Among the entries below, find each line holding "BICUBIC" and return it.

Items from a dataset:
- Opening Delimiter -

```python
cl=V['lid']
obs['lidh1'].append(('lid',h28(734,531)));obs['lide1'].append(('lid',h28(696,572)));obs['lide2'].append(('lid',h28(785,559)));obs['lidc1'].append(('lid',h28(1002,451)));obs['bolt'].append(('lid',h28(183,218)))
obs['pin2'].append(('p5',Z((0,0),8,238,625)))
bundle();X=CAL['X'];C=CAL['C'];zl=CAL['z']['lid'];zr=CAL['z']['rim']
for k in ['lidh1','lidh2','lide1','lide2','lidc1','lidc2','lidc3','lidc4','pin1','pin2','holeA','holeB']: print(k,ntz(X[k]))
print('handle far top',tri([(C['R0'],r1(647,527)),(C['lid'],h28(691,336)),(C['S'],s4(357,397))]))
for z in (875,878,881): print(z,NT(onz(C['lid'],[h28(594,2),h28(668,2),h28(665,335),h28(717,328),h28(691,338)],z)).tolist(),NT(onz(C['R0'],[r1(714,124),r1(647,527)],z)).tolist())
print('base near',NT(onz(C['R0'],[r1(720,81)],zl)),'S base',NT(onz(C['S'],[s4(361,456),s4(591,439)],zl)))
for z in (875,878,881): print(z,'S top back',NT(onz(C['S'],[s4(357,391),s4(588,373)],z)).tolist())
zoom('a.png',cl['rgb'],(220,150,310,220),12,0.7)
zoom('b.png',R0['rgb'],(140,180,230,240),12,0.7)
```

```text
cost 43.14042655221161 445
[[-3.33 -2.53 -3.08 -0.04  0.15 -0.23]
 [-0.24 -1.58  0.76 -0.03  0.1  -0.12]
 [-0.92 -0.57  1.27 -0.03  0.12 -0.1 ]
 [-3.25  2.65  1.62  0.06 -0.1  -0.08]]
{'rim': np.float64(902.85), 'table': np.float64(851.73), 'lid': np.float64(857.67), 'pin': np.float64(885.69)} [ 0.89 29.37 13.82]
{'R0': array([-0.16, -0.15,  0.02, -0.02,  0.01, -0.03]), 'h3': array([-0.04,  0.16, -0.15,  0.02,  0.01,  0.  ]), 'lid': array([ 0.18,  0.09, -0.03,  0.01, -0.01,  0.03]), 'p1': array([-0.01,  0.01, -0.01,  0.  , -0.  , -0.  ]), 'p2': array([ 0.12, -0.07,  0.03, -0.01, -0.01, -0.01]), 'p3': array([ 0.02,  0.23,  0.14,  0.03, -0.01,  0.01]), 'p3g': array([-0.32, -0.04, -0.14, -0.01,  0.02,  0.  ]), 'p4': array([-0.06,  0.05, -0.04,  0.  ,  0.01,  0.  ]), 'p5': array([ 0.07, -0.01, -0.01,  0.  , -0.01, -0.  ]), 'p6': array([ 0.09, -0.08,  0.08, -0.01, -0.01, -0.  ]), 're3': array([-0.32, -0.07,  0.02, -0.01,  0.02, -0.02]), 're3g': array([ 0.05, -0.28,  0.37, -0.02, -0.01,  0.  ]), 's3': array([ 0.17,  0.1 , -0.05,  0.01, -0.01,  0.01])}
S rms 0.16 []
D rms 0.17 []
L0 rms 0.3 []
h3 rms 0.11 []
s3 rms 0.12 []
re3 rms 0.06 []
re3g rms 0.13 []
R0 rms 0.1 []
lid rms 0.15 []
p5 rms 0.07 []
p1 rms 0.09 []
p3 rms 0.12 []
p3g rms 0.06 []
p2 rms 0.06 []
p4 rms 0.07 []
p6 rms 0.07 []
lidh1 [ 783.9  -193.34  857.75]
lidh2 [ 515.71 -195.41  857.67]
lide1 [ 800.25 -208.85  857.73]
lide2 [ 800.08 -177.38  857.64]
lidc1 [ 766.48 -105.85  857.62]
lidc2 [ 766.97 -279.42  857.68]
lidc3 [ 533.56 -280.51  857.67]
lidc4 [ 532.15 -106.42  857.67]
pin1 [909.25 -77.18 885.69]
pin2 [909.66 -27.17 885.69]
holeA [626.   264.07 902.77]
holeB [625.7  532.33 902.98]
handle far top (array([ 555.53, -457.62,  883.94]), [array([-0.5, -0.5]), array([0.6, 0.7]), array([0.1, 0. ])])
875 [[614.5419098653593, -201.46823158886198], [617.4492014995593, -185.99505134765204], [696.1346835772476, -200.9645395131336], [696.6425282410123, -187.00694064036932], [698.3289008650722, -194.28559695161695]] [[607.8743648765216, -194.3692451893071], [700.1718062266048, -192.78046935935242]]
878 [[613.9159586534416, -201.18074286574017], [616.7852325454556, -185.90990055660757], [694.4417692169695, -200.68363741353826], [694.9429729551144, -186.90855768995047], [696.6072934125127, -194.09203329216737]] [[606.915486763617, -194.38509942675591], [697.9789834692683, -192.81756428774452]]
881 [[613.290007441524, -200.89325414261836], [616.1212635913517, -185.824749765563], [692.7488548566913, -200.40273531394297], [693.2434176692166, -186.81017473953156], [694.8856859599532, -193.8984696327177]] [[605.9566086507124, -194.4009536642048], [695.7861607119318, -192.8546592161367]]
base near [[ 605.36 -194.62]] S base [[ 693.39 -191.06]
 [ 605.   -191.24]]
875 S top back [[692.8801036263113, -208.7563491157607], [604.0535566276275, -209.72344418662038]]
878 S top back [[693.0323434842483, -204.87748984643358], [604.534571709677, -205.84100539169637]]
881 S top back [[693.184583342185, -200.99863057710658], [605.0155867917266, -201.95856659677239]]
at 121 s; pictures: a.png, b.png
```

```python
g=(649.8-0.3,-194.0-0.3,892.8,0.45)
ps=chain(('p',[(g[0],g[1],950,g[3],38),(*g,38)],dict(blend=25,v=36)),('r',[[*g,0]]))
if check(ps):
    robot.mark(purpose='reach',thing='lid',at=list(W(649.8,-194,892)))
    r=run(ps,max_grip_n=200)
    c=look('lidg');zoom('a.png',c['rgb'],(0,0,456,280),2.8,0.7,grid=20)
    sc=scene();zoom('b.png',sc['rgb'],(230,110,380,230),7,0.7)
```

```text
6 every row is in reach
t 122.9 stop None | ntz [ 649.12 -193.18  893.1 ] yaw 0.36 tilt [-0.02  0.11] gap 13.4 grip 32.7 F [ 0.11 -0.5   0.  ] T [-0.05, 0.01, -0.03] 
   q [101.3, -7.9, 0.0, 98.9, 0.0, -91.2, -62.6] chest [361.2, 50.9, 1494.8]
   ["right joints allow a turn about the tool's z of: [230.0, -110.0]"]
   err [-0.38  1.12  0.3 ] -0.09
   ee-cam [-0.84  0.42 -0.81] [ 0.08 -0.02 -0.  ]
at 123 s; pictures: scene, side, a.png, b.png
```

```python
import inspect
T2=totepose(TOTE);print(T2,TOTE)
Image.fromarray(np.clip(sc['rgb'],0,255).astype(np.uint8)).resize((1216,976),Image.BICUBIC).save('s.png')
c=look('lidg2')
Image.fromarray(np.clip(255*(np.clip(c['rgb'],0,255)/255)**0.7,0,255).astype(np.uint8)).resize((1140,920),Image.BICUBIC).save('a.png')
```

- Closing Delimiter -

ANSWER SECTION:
Image.fromarray(np.clip(sc['rgb'],0,255).astype(np.uint8)).resize((1216,976),Image.BICUBIC).save('s.png')
Image.fromarray(np.clip(255*(np.clip(c['rgb'],0,255)/255)**0.7,0,255).astype(np.uint8)).resize((1140,920),Image.BICUBIC).save('a.png')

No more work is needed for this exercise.